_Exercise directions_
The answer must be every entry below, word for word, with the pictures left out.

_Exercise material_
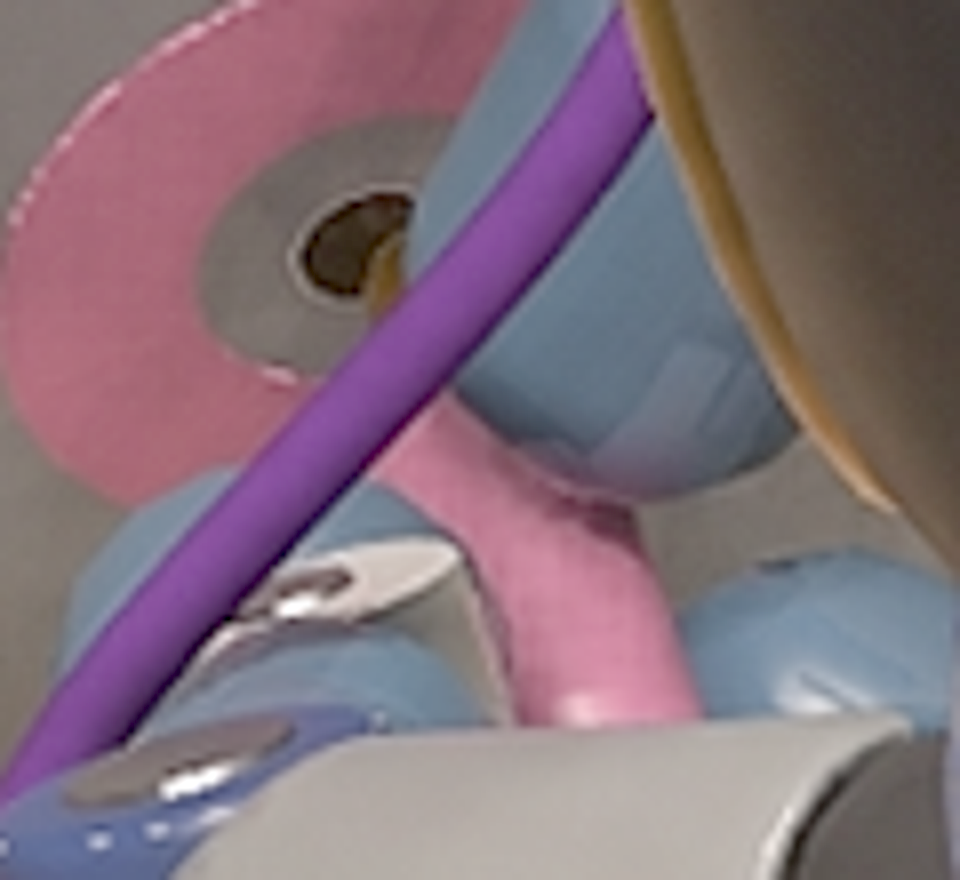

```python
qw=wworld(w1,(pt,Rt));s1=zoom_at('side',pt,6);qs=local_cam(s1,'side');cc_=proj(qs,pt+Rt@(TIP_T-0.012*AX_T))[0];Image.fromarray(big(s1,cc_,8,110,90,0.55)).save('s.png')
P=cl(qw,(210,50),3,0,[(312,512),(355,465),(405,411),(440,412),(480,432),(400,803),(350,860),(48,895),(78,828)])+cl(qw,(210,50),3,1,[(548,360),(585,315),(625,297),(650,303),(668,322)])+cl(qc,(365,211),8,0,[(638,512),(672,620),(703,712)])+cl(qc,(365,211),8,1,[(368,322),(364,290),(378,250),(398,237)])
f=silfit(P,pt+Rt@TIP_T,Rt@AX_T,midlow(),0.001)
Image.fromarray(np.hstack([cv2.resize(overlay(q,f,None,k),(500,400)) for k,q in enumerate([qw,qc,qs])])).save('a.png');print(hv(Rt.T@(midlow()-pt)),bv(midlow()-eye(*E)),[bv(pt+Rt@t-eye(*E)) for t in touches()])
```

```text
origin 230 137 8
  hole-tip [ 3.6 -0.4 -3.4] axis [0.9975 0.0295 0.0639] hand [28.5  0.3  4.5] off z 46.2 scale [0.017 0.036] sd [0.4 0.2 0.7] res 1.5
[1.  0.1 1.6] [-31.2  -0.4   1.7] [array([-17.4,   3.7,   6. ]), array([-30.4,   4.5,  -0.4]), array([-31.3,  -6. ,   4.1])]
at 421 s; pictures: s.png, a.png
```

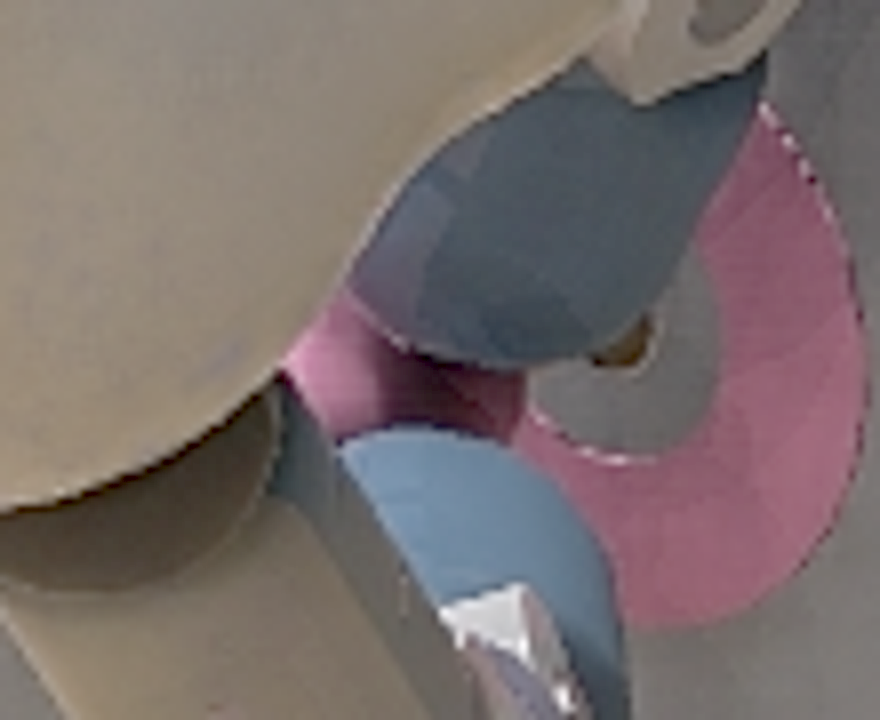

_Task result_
```python
qw=wworld(w1,(pt,Rt));s1=zoom_at('side',pt,6);qs=local_cam(s1,'side');cc_=proj(qs,pt+Rt@(TIP_T-0.012*AX_T))[0];Image.fromarray(big(s1,cc_,8,110,90,0.55)).save('s.png')
P=cl(qw,(210,50),3,0,[(312,512),(355,465),(405,411),(440,412),(480,432),(400,803),(350,860),(48,895),(78,828)])+cl(qw,(210,50),3,1,[(548,360),(585,315),(625,297),(650,303),(668,322)])+cl(qc,(365,211),8,0,[(638,512),(672,620),(703,712)])+cl(qc,(365,211),8,1,[(368,322),(364,290),(378,250),(398,237)])
f=silfit(P,pt+Rt@TIP_T,Rt@AX_T,midlow(),0.001)
Image.fromarray(np.hstack([cv2.resize(overlay(q,f,None,k),(500,400)) for k,q in enumerate([qw,qc,qs])])).save('a.png');print(hv(Rt.T@(midlow()-pt)),bv(midlow()-eye(*E)),[bv(pt+Rt@t-eye(*E)) for t in touches()])
```

```text
origin 230 137 8
  hole-tip [ 3.6 -0.4 -3.4] axis [0.9975 0.0295 0.0639] hand [28.5  0.3  4.5] off z 46.2 scale [0.017 0.036] sd [0.4 0.2 0.7] res 1.5
[1.  0.1 1.6] [-31.2  -0.4   1.7] [array([-17.4,   3.7,   6. ]), array([-30.4,   4.5,  -0.4]), array([-31.3,  -6. ,   4.1])]
at 421 s; pictures: s.png, a.png
```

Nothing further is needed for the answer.